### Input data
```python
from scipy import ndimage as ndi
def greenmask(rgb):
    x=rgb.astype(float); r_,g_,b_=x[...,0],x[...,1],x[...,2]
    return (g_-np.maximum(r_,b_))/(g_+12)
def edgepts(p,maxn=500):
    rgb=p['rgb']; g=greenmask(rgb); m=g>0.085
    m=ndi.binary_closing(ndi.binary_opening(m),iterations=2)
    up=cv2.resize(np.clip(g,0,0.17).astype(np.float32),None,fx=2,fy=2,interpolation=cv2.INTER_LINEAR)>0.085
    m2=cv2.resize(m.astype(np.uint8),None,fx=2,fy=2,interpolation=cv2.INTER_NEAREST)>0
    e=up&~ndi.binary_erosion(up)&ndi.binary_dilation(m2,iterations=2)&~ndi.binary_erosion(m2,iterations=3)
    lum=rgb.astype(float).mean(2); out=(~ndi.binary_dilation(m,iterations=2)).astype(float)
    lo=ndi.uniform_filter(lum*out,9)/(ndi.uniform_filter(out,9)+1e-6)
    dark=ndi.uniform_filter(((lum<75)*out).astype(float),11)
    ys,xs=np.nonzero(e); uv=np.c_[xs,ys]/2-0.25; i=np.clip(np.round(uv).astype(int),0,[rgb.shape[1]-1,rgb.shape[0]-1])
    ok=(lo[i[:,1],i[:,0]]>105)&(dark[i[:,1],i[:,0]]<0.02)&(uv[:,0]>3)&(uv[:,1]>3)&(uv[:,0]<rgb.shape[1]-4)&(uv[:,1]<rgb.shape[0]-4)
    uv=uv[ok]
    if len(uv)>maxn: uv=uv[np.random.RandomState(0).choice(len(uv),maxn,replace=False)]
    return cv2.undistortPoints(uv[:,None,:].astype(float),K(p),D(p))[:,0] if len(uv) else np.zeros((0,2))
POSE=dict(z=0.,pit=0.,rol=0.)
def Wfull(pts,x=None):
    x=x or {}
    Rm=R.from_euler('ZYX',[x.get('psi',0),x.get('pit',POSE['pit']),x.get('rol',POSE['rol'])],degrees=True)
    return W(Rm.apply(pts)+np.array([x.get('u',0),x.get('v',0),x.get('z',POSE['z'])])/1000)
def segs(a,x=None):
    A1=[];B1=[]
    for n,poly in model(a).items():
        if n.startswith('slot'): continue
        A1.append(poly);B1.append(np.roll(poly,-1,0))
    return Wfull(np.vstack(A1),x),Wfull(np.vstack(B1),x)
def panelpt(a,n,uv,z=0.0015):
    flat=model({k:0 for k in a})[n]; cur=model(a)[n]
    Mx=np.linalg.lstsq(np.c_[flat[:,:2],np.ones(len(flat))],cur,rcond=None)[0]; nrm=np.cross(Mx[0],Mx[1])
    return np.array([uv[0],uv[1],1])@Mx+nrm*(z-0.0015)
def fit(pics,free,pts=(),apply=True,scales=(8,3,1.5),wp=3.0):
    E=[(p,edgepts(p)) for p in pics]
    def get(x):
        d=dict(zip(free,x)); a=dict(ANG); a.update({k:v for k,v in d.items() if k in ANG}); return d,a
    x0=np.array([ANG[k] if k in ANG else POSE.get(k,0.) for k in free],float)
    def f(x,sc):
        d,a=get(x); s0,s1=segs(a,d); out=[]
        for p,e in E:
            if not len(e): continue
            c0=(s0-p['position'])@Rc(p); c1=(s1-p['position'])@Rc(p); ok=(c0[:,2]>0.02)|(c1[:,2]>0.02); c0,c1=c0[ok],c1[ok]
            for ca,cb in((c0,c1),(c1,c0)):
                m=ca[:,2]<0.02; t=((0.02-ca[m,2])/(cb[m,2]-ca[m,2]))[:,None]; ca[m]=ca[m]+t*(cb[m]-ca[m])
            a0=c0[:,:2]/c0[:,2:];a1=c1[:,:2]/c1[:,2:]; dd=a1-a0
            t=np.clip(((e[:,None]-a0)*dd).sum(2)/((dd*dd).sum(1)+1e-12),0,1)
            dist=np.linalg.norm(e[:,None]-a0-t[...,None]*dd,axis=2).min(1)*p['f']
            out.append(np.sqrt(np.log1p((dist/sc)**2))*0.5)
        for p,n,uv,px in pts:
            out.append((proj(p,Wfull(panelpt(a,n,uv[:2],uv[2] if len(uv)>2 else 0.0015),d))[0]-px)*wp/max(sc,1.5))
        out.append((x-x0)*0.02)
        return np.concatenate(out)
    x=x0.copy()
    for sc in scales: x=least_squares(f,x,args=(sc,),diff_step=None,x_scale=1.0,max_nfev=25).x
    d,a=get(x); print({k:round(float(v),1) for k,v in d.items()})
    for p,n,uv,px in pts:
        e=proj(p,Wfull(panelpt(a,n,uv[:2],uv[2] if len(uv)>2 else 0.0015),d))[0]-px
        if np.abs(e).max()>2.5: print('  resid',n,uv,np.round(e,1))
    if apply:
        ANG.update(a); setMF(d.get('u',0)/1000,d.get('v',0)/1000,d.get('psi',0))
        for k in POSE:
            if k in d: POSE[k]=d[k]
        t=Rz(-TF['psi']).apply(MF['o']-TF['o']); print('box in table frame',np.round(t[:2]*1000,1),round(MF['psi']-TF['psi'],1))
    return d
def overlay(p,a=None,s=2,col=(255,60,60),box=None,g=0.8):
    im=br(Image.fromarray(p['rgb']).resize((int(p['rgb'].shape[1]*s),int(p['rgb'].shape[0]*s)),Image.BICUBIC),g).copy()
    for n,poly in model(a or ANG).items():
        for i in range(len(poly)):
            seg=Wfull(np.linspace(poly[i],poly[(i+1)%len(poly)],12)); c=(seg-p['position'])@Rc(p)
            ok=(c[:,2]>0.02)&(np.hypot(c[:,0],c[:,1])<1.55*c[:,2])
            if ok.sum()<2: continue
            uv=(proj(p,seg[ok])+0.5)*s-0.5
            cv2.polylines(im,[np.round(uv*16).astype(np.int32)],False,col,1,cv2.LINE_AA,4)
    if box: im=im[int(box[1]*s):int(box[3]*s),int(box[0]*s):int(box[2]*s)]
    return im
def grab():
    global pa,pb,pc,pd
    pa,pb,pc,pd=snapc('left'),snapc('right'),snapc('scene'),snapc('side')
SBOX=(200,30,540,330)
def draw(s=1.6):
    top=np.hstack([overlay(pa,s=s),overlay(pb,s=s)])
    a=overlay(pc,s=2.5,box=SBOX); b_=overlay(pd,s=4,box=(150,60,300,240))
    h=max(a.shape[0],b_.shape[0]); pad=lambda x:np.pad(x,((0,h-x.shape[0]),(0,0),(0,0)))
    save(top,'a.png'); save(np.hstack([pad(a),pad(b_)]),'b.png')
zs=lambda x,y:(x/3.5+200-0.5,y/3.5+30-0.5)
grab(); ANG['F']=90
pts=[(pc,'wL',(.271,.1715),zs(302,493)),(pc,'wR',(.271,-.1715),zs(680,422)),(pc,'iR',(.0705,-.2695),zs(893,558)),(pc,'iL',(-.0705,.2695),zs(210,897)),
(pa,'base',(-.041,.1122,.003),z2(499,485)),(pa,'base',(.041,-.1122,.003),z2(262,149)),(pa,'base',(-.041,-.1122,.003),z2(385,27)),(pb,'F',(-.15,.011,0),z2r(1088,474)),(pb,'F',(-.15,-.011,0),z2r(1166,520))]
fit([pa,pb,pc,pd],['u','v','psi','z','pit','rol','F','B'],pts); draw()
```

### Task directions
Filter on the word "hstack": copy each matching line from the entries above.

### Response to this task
    top=np.hstack([overlay(pa,s=s),overlay(pb,s=s)])
    save(top,'a.png'); save(np.hstack([pad(a),pad(b_)]),'b.png')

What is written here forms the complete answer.